Certains films ennuient aux deux tiers, d’autres à la moitié. ‘Des étoiles à midi’ réussit l’exploit de saouler dès les premiers plans, tant le film manque de rythme, de tension, d’atmosphère. Hélas, rien au cours du film ne vient détromper ce constat et on s’enquiquine à cent sous de l’heure pendant deux longues heures qui en paraissent le double.
En 2020, Trish, une jeune journaliste américaine en détresse bloquée sans passeport dans un Nicaragua en pleine période électorale rencontre dans un bar d’hôtel Daniel, un voyageur anglais. Il lui semble être l’homme rêvé pour l’aider à fuir le pays. Mais elle réalise trop tard qu’au contraire, elle entre à ses côtés dans un monde plus trouble, plus dangereux.
Ce qui est étonnant, c’est que le film de Claire Denis est parfaitement atone. Rien ne ressort, et on ne ressent rien. On voit des militaires armés dans la rue, mais on ne sent pas la tension politique. L’intrigue se déroule en pleine pandémie de Covid, mais pareil, mis à part le port du masque, on ne sent pas l’effet de la pandémie. Puis la petite gourdiflote rencontre un anglais qui a un flingue et dont elle ne sait rien. Mais encore une fois, ni elle ni nous spectateurs ne ressentons d’inquiétude.
Il n’y a hélas pas plus d’atmosphère que d’intensité. Bien que l’action se situe en Amérique Centrale, on ne sent pas la chaleur qui devrait affecter les personnages, et pas davantage la saison des pluies. Les deux personnages vivent une relation censément être brûlante. Mais Claire Denis échoue à donner le sentiment de cette atmosphère torride, ardente. Le film est totalement éteint, apathique et n’a aucun rythme.
Autre obstacle à l’appréciation du film, ce sont les personnages que l’on ne comprend pas, qui nous échappent constamment. On n’a pas d’empathie pour eux et ils ne nous intéressent pas. Difficile donc de se passionner pour ce qui leur advient.
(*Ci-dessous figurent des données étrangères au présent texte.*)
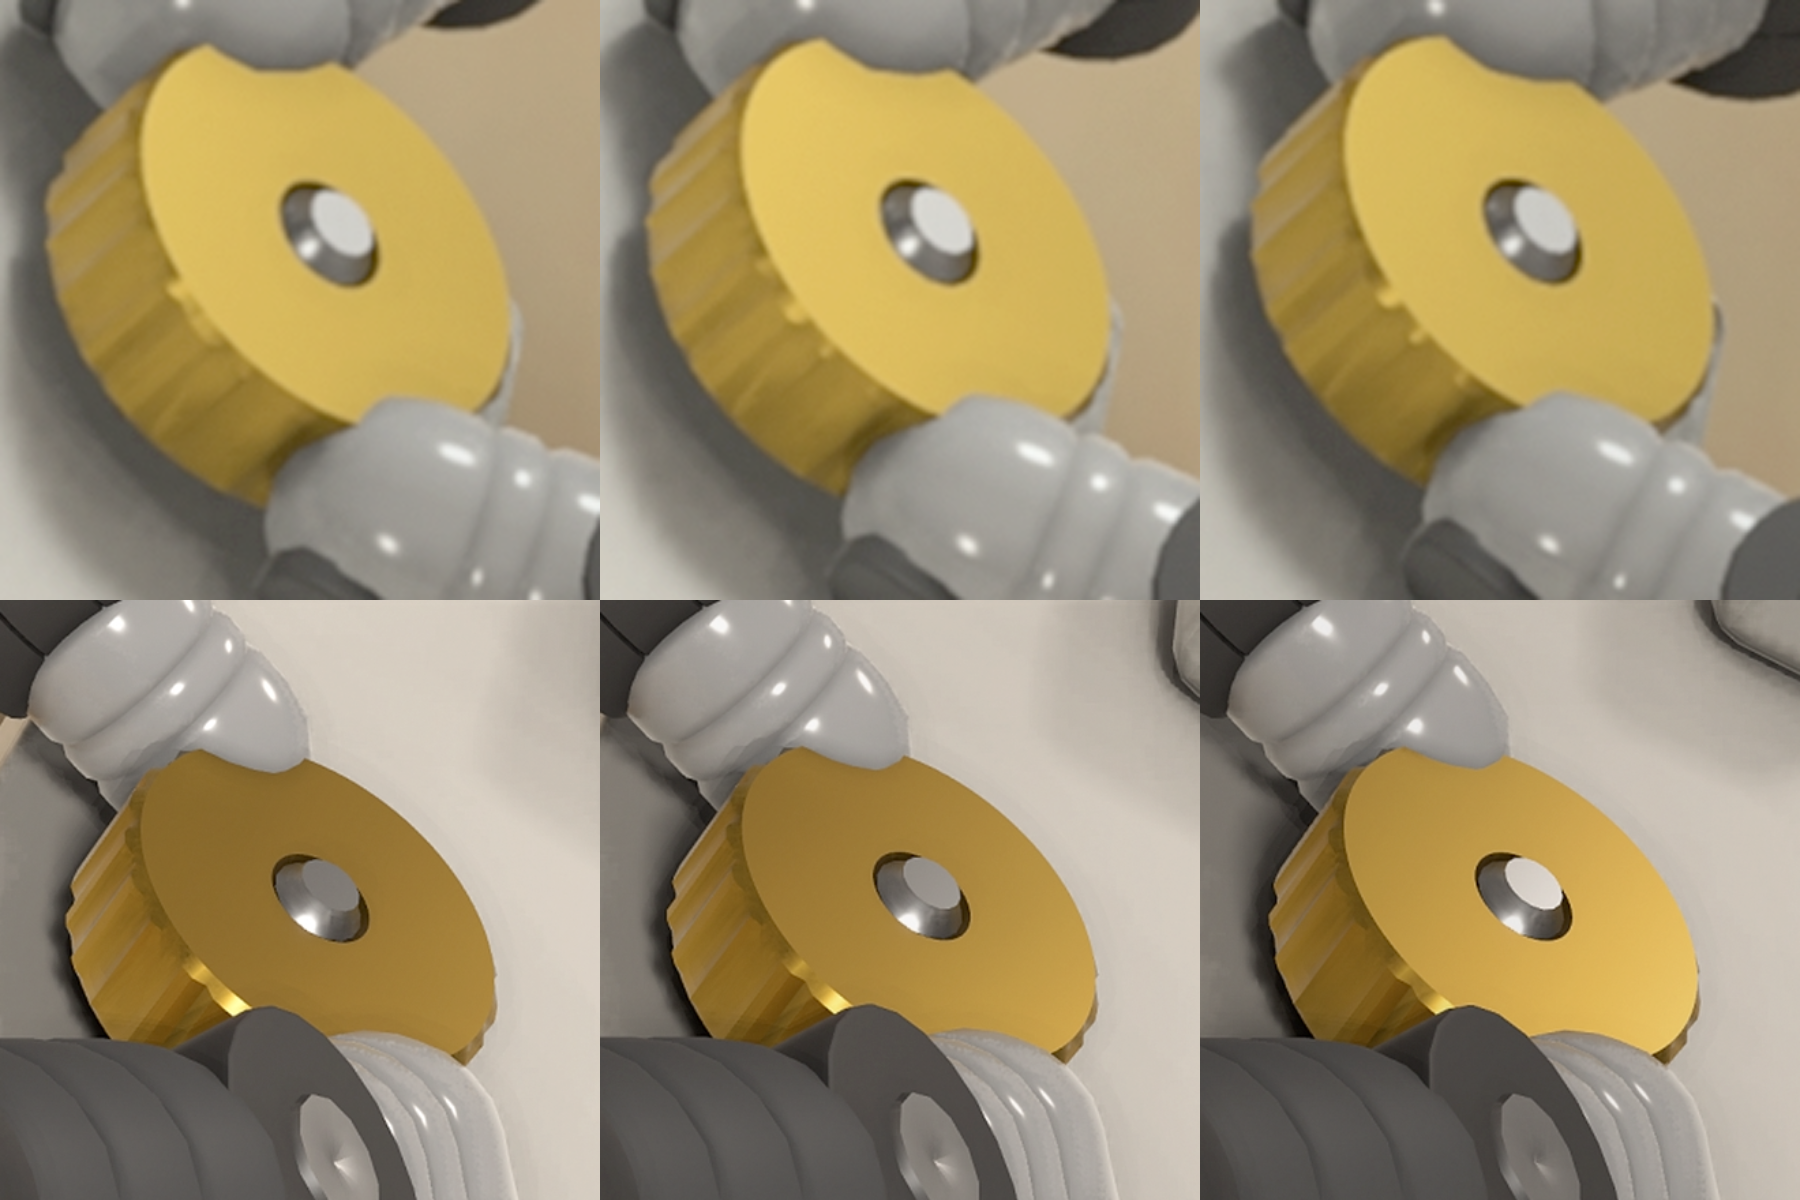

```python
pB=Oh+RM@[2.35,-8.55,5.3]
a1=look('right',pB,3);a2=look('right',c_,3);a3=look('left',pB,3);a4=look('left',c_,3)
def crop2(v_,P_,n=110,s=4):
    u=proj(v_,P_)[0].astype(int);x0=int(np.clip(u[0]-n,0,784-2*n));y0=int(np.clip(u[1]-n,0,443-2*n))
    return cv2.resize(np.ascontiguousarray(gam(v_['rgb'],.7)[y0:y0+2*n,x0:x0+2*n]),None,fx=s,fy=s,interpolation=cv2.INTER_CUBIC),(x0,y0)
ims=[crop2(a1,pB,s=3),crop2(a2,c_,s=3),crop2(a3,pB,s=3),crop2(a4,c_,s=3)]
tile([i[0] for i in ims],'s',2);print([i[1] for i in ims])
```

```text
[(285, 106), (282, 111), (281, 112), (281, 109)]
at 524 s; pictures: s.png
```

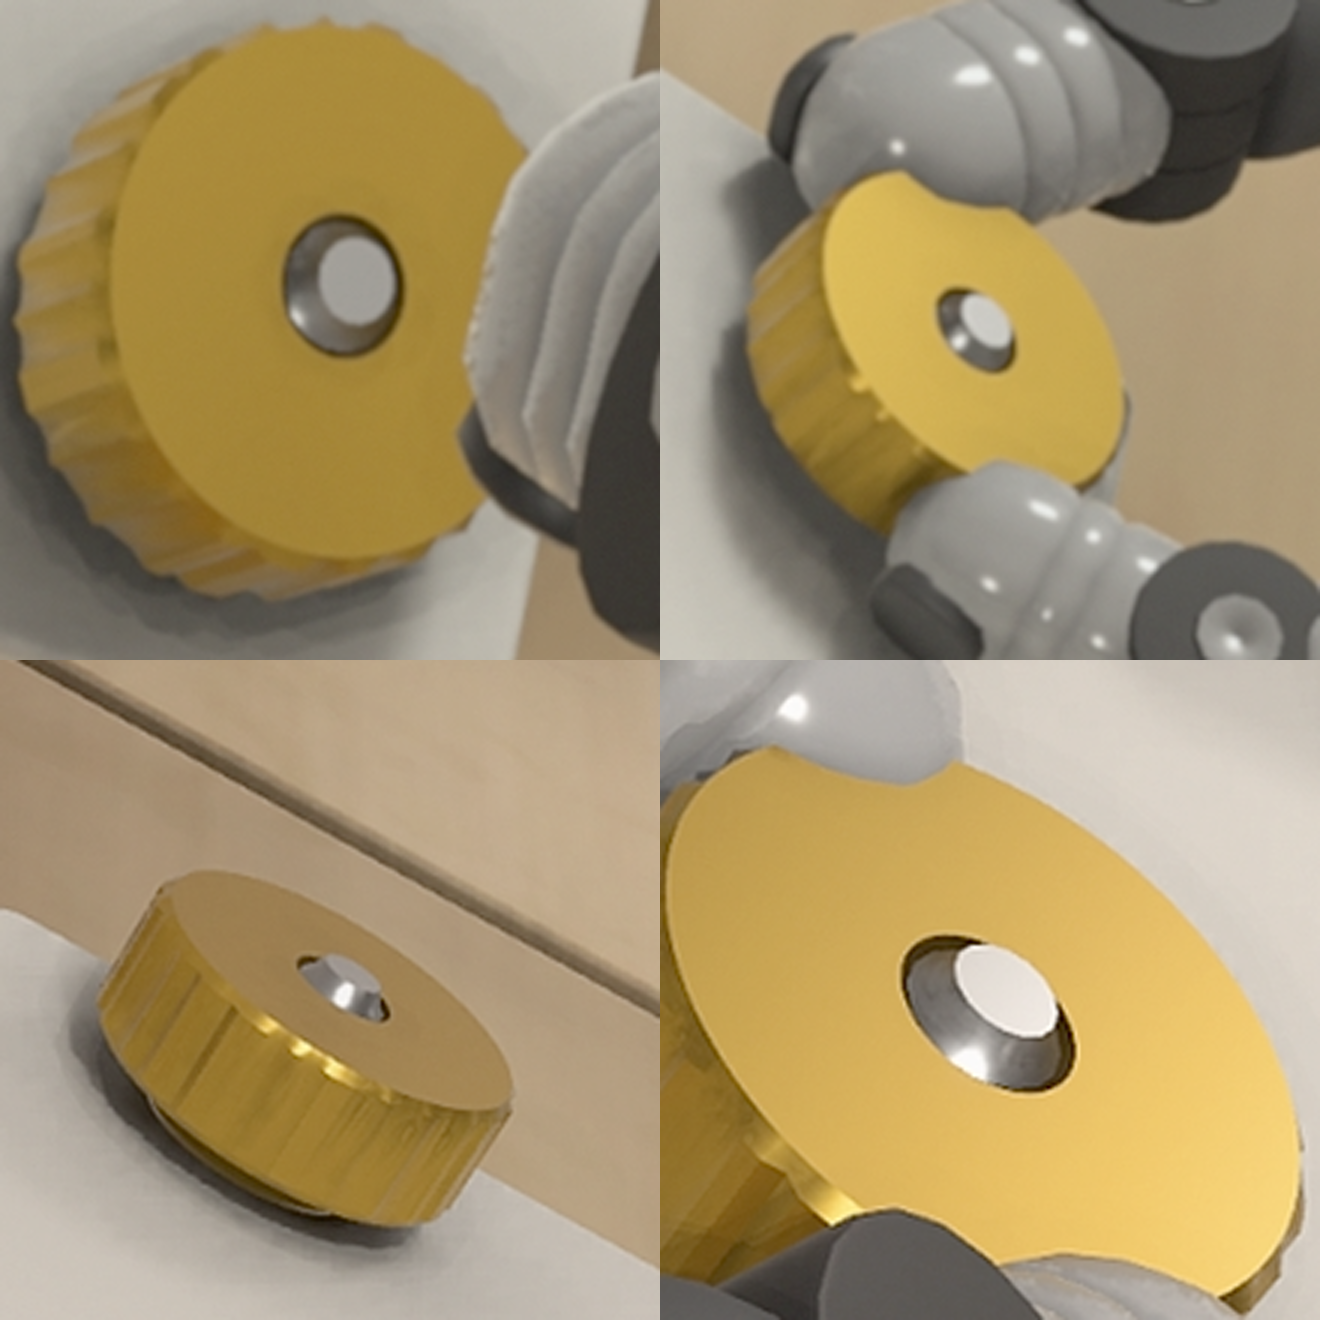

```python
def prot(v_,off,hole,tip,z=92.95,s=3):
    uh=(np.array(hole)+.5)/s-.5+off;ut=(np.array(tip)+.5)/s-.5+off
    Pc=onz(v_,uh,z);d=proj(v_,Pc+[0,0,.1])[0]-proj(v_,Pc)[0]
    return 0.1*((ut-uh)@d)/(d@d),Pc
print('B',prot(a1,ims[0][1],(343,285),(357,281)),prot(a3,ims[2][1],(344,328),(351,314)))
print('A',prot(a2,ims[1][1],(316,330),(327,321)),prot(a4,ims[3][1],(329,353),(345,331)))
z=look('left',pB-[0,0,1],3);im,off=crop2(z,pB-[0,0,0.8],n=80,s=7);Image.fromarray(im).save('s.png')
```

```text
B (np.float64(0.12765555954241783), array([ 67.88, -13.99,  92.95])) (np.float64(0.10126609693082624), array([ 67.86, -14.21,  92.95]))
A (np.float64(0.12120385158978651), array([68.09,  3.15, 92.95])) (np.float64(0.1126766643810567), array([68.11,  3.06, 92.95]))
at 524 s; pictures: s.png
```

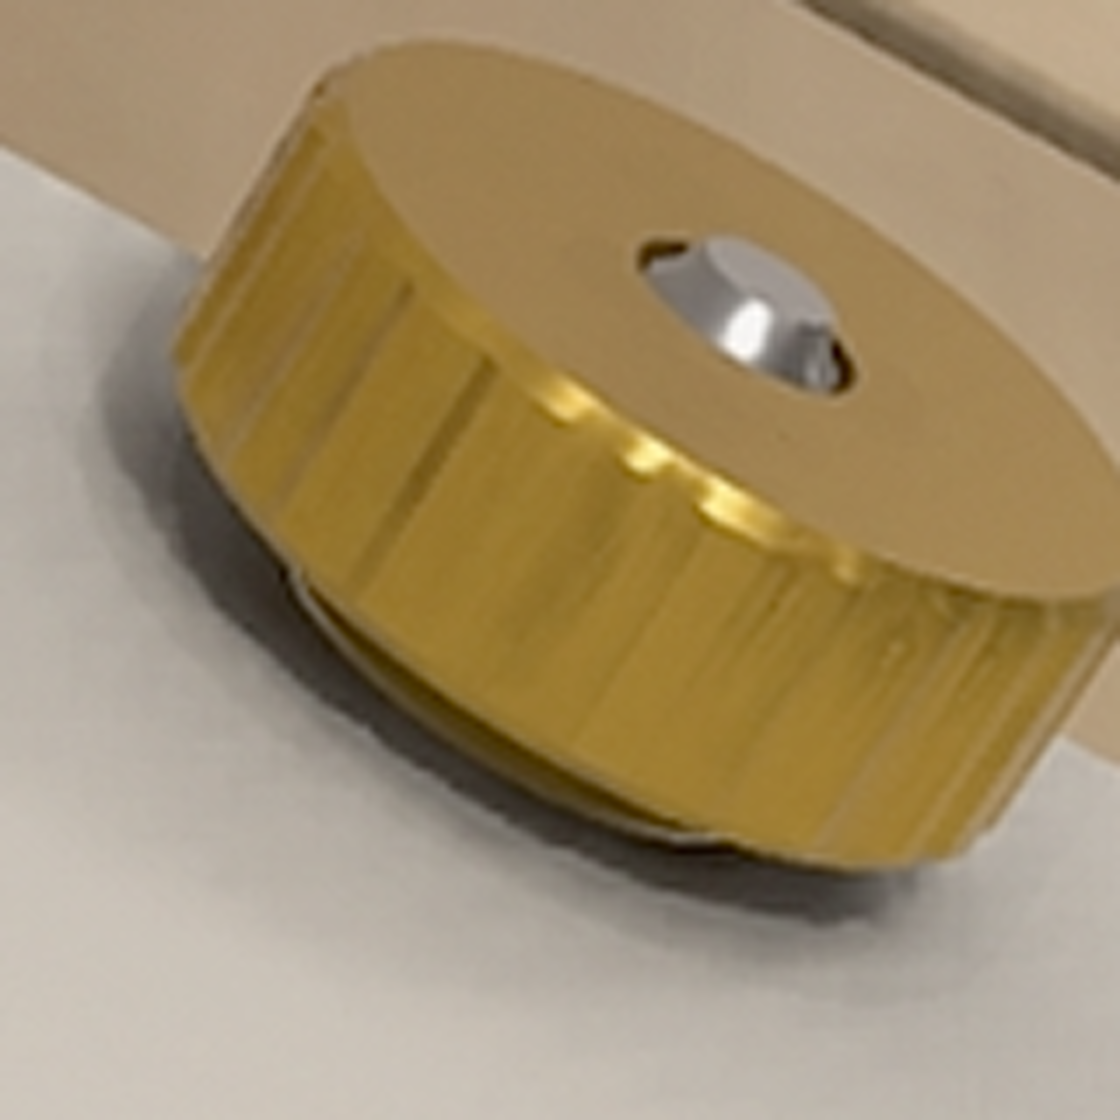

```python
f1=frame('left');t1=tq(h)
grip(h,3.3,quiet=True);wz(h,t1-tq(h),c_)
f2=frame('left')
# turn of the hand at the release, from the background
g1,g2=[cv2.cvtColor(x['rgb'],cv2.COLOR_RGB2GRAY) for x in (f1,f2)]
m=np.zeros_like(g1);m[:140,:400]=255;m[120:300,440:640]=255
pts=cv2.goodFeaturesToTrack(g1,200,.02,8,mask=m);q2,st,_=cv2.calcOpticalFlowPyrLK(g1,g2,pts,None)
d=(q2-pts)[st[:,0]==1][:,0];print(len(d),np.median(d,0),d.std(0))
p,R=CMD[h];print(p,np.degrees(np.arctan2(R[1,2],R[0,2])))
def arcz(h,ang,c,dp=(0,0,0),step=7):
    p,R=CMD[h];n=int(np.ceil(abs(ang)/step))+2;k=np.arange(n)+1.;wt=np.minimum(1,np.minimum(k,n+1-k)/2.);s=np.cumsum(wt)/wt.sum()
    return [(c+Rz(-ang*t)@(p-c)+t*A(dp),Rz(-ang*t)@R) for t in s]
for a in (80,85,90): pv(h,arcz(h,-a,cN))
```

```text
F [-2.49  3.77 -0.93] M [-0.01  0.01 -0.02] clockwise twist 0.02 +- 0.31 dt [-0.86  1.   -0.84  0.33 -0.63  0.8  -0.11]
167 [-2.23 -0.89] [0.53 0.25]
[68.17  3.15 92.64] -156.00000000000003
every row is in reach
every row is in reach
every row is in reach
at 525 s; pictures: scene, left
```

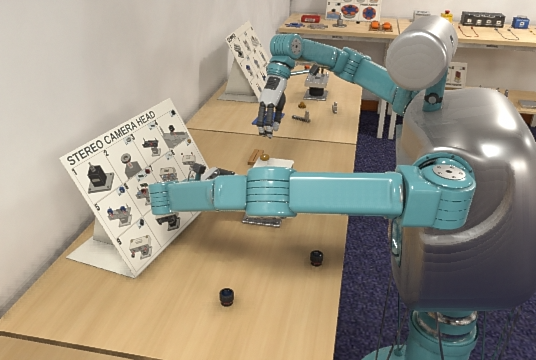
Elle se dit journaliste mais couche avec des hommes pour de l’argent. Elle ne cesse de saouler. On ne sait pas vraiment qui elle est, ni ce qu’elle fait ici. Que cherche-t-elle ? On finit par apprendre qu’elle est bloquée car elle n’a pas de passeport. Quant à lui, on sait qu’il est dangereux, recherché par d’étranges personnes. Mais comme il est tellement opaque, on s’en désintéresse royalement.
Claire Denis filme ce navrant naufrage de manière très auteuriste. Evidemment, tout est filmé caméra à l’épaule pour conférer au film un certain dynamisme dont le film manque tant. L’opérateur avait sans doute parkinson car la caméra tremble tellement. Mais la cinéaste n’a aucun sens du rythme. Il semblerait que cette fresque politico-sentimentale n’est pas été faite pour elle. Car l’aspect politique est assurément raté, la partie ‘couple en fuite’ ne fonctionne pas. Ne reste que cette relation sentimentalo-sexuelle d’une banalité confondante à laquelle la cinéaste revient fréquemment comme si elle n’avait rien d’autre à dire.
Pendant tout le film, j’ai eu beaucoup de peine pour la comédienne Margaret Qualley. Je l’avais découverte charmante dans une assez bonne comédie ‘Mon année à New-York’ de Philippe Falardeau. Mais là, elle n’est pas très bonne. Il faut dire que ce qu’elle a à jouer est consternant et elle n’est pas très bonne quand il s’agit de jouer l’ivresse. Les dialogues qu’elle a à dire sont stupides. Claire Denis la dénude toutes les cinq minutes. Elle semble se donner corps et âmes pour ce rôle et le film lui en rend si peu. Quand à Joe Alwyn, je l’ai trouvé épouvantablement mauvais, inexpressif. J’ai lu dans une revue que Robert Pattinson et Taron Egerton devaient interpréter le rôle. Le premier a refusé pour des raisons d’emploi du temps, le deuxième pour des raisons personnelles. Ce sont les raisons officielles, mais peut-être avaient-ils flairé le navet et ont fui cette catastrophe.